Saturday, September 20, 2008

Low-Hanging Fruit: a Server-Side JavaScript API (or Standards, or ...)

There's a big chunk of stuff missing from JavaScript cloud-hosting platforms (like 10gen) and as well as from JavaScript semi-app-servers (like Phobos).

It's called any kind of API or standard.

Hard to believe, but after several years of growing JavaScript influence, and a whole web culture that is tilts towards openness and standards, all of the players -- Bungee Labs, AppJet, 10gen, Phobos, and many others -- are rolling their own little server-side platform APIs.

Standards make a platform easier to learn, understand, debate, debunk, and fix. They allow a larger community to share code and ideas, and provide a small degree of lock-in-proofing and future-proofing.
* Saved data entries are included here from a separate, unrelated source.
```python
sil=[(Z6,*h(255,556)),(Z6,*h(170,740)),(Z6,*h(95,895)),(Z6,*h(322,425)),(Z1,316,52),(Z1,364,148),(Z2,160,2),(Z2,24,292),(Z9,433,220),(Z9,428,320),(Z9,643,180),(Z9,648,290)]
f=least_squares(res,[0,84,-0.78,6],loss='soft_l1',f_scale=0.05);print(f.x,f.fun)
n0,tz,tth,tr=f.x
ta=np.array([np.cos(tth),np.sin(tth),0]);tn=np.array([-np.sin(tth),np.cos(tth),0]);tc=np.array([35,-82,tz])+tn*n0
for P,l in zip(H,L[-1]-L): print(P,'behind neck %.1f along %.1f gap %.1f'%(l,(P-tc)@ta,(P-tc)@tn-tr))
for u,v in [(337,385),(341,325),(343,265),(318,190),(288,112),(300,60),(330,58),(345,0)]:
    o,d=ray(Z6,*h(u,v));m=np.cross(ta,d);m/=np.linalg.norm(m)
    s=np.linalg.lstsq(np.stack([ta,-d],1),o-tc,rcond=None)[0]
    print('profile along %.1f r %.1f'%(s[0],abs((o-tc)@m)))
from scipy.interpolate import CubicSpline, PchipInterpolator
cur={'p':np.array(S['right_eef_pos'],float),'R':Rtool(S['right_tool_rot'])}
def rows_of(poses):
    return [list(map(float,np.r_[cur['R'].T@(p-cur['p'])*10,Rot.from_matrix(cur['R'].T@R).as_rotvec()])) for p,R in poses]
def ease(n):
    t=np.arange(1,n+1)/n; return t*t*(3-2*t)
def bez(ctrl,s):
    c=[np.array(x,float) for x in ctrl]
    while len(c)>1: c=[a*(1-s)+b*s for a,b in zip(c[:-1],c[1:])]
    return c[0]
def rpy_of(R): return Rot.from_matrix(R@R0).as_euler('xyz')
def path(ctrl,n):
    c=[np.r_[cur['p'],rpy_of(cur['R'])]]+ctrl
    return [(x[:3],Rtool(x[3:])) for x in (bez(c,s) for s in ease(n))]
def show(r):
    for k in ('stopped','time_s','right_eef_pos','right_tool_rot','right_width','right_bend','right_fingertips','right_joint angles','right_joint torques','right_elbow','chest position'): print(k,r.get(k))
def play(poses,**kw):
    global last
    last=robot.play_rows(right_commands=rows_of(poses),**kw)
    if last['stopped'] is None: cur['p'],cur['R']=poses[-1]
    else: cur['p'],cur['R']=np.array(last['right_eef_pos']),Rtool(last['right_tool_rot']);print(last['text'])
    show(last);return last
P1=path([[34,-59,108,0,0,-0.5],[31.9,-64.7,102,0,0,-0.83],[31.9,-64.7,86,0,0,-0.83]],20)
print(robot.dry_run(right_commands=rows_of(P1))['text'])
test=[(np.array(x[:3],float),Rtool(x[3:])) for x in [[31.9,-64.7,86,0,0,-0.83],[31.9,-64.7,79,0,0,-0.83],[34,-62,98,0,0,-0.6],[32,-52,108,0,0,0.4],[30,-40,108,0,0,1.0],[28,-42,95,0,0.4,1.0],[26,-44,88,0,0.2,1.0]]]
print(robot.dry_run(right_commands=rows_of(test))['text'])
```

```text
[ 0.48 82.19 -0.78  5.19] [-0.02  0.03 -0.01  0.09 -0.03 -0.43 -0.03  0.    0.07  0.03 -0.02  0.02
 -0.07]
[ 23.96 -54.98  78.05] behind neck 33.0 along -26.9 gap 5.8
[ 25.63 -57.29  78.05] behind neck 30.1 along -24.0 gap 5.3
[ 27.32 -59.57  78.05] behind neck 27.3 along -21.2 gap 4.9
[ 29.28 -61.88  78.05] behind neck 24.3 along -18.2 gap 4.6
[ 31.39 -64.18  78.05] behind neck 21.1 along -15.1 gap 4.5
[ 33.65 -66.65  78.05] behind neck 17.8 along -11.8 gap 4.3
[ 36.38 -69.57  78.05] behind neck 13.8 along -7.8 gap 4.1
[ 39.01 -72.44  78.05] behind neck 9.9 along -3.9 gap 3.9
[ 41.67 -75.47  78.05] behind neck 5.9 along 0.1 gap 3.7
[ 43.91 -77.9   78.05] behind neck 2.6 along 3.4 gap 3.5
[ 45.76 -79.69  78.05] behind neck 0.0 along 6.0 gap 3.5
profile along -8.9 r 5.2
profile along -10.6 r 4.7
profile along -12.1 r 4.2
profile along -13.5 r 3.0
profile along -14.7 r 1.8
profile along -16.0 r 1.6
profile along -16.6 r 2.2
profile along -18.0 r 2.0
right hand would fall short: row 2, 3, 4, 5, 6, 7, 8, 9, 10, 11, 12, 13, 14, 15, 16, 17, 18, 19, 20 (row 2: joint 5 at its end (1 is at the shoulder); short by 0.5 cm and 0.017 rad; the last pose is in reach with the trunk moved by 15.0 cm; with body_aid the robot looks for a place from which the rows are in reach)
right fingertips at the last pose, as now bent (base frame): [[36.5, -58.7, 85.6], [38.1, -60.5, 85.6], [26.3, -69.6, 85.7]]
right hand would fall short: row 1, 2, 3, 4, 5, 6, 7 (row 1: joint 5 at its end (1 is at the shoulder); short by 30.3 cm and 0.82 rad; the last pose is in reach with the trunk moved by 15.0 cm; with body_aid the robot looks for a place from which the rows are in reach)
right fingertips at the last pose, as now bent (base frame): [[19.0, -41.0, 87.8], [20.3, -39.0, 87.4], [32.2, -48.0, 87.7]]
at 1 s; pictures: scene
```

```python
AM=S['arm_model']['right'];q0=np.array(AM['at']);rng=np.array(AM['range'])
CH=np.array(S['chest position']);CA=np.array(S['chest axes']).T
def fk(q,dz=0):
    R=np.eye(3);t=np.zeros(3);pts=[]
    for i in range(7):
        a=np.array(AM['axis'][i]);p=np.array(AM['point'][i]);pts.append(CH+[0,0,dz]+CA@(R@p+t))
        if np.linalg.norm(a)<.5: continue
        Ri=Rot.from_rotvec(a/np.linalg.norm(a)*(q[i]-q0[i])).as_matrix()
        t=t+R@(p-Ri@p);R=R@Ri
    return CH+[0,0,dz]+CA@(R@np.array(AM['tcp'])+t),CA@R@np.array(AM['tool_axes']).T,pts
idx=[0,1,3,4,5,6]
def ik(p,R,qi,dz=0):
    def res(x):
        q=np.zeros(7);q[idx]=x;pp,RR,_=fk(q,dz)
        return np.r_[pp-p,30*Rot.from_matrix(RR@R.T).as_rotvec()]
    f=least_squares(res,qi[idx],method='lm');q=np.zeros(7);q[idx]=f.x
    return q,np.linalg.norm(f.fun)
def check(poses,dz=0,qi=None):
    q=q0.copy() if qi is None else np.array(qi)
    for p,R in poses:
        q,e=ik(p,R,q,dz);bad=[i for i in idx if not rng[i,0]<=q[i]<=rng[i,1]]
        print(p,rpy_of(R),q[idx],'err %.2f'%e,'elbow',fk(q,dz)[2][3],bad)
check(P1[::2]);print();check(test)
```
Standards also allow transparent competition on the basis of implementation quality, tooling, SLA, etc., rather than obscuring those things behind incompatible facades (APIs).

New platforms on new technologies with no standards behind them can be a hard sell -- especially when they do not offer any new capabilities.

According to Techcrunch, Bungee is in a "freefall." And the interesting bit is that their CEO ascribed the recent round of layoffs to 'actual vs. anticipated rates of adoption.'

Hello, if you are trying to sell the world on your server-side JavaScript programming and deployment environment, you're not helping your 'rates of adoption' by also asking people to learn and commit to your own home-brew platform API.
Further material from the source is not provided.